2011 fuhr er seinen Meisterbrief als Küchenmeister ein und war zu diesem Zeitpunkt der jüngste seiner Art in Deutschland. Als Küchenchef im Palmgarden war er es, der 2013 nach dem Abgang des Sternekochs Thomas Bühner Dortmund überhaupt erst wieder auf den Sterne-Radar des Restaurantführer Guide Michelin brachte. Seit 2015 betätigt er sich darüber hinaus, quasi nebenberuflich, als Mentor und gastronomischer Ideengeber im Vida, das er zusammen mit dem nicht minder ambitionierten Überzeugungstäter Ciro De Luca auf den Weg brachte.

Auszeichnungen sind das eine. Interessant ist aber, wie es dazu kommt und was es braucht, damit sich nicht nur Sachverständige sondern auch ganz normale Gäste für die kulinarischen Statements eines Kochs begeistern können. Wie es sich für einen Spitzenkoch gehört, pilgert Dyllong dafür auch schon mal zu Restaurants, die irgendwo in der Weltrangliste ganz oben rangieren.
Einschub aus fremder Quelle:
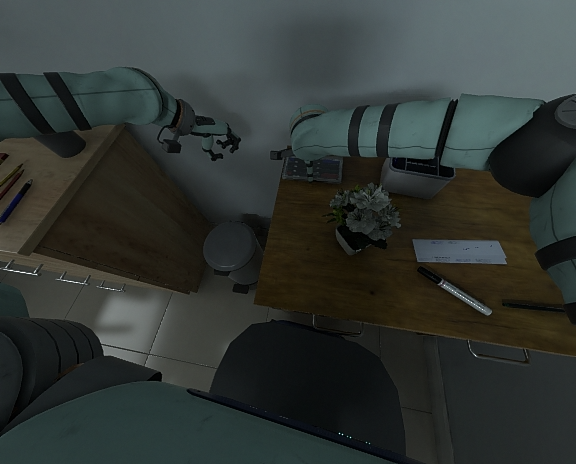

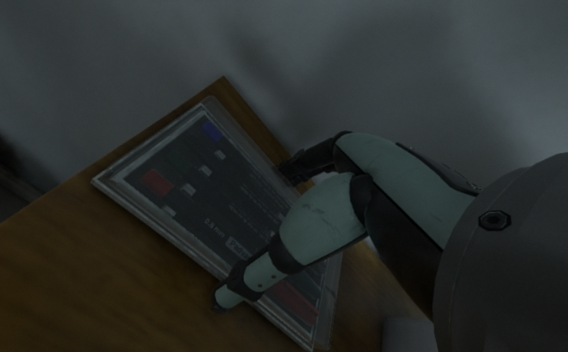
Nimmt also weite Wege in Kauf, um sich vor Ort jene Inspiration abzuholen, die sich dann in Dortmund auf Tellern und Speisekarten im Palmgarden und im Vida manifestieren.

Auf der Delinale 2018 hält Michael Dyllong die Eröffnungsrede, erzählt und berichtet im Interview mit Peter Erik Hillenbach darüber, was es mit dem Thema „Fine Dining“ auf sich hat. Auch wird er sich zum Status der Molekular-Küche im Hier und Jetzt äußern, jene Kochschule, die eine kulinarische Revolution mit sich brachte und in Bezug auf Kochkunst immer noch ein Innovationspotential bietet, welches längst noch nicht ausgeschöpft ist.